Monday morning she slid out of bed just after four in the morning. Three hours of sleep. She was going to need extra makeup to hide the dark circles.
There was one benefit to waking early, and that was no one was trying to reach her. She made a cup of coffee and filled up the Jacuzzi bathtub. She turned on the jets and relaxed in the hot water. The tension left over from yesterday disappeared. One of her ex-boyfriends had suggested she work out in the morning when she couldn’t sleep, but nothing was better than a hot bath, morning or night, to clear her mind.
Thirty minutes later, she took a shower, washed her hair, and then spent a good hour getting ready for the day. She could get ready faster, but why rush? Lucy wasn’t meeting her until ten. By seven she was ready and decided to go downstairs for breakfast instead of calling room service.
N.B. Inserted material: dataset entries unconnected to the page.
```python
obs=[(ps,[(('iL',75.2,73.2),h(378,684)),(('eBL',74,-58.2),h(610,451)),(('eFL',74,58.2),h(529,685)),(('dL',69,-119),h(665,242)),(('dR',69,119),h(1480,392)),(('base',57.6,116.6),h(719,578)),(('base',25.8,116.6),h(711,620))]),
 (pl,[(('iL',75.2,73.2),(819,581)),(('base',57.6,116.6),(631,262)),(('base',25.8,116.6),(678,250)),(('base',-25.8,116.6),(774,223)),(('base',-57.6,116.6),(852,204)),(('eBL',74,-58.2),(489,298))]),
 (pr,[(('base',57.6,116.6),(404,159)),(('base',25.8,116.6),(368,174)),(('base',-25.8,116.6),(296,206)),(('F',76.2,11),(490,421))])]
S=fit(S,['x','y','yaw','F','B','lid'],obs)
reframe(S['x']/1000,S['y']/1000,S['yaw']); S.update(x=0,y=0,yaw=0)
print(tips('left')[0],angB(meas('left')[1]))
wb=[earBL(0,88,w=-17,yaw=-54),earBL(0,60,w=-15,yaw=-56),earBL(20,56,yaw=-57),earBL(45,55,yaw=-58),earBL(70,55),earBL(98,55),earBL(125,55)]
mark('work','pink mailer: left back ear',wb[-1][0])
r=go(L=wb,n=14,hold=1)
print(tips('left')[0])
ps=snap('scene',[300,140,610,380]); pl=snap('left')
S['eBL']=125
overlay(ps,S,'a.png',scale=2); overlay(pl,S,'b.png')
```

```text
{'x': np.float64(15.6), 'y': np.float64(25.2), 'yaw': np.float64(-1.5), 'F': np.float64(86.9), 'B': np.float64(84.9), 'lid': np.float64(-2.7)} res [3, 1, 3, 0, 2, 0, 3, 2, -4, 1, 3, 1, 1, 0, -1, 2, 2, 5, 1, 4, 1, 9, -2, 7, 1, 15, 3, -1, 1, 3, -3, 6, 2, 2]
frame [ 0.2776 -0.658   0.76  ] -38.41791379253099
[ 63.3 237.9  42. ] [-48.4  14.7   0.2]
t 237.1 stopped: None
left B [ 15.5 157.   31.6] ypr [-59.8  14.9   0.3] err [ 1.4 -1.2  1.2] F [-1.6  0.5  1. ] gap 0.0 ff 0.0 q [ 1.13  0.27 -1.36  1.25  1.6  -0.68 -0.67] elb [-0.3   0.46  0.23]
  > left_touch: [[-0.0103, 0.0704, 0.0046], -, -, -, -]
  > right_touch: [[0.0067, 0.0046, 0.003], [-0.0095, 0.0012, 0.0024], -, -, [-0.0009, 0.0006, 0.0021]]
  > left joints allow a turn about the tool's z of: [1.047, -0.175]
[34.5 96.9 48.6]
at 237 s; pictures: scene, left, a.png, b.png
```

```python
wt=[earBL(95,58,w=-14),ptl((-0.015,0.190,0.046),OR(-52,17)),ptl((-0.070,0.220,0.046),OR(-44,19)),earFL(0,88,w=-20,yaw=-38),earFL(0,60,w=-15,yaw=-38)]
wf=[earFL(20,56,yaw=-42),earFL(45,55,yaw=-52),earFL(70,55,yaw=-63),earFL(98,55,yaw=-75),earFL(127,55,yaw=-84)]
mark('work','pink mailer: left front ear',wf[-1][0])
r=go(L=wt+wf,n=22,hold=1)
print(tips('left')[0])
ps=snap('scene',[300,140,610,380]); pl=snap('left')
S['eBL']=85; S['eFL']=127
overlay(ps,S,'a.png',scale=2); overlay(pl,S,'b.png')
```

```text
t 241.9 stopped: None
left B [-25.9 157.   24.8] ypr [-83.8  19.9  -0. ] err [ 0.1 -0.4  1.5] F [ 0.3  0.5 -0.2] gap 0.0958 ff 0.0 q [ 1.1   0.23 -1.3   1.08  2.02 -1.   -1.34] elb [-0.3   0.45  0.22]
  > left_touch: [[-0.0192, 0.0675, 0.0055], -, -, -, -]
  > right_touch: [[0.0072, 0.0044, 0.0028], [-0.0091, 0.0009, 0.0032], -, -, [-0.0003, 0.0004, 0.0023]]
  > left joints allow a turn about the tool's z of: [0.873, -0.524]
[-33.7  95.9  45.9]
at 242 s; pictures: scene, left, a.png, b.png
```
She’d just ordered and was enjoying orange juice and coffee while reading a book—one that she’d started on the plane ride to Scottsdale a week ago, but hadn’t picked up since—when her cell phone vibrated. So the day begins, she thought as she closed the book. She assumed it was Ben, but it wasn’t.
“Nick,” she said when she answered.
“You’re still alive,” he said.
“I’m sure you would have heard it on the news if I wasn’t.”
“I left a couple of messages.”
He sounded an odd cross between upset and irritated.
“Busy case.” Her food arrived and she wished she could eat without the stress of this conversation.
Since when did talking to Nick become stressful? You always looked forward to his calls.
“When will you be done?”
“I’m going to cover the Caldwell trial in Arizona. It starts next week.”
“And then?”
“And then … I don’t know.”
“I’d like to see you. Even if you just fly in for a day … I miss you, Max.”
He sounded sincere. He was sincere, at that moment. Max knew they had a certain chemistry that worked.
“I miss you, that’s why I keep myself so busy.”
He laughed. “You wouldn’t know how to relax, sweetheart. Tell me you’ll be here for the weekend after the trial and I’ll take it off. Switch shifts with someone if I have to. You and me. I think we need a little time alone.”
“I agree.” And she did … on the one hand. When she and Nick were alone and didn’t talk about his life, everything was good.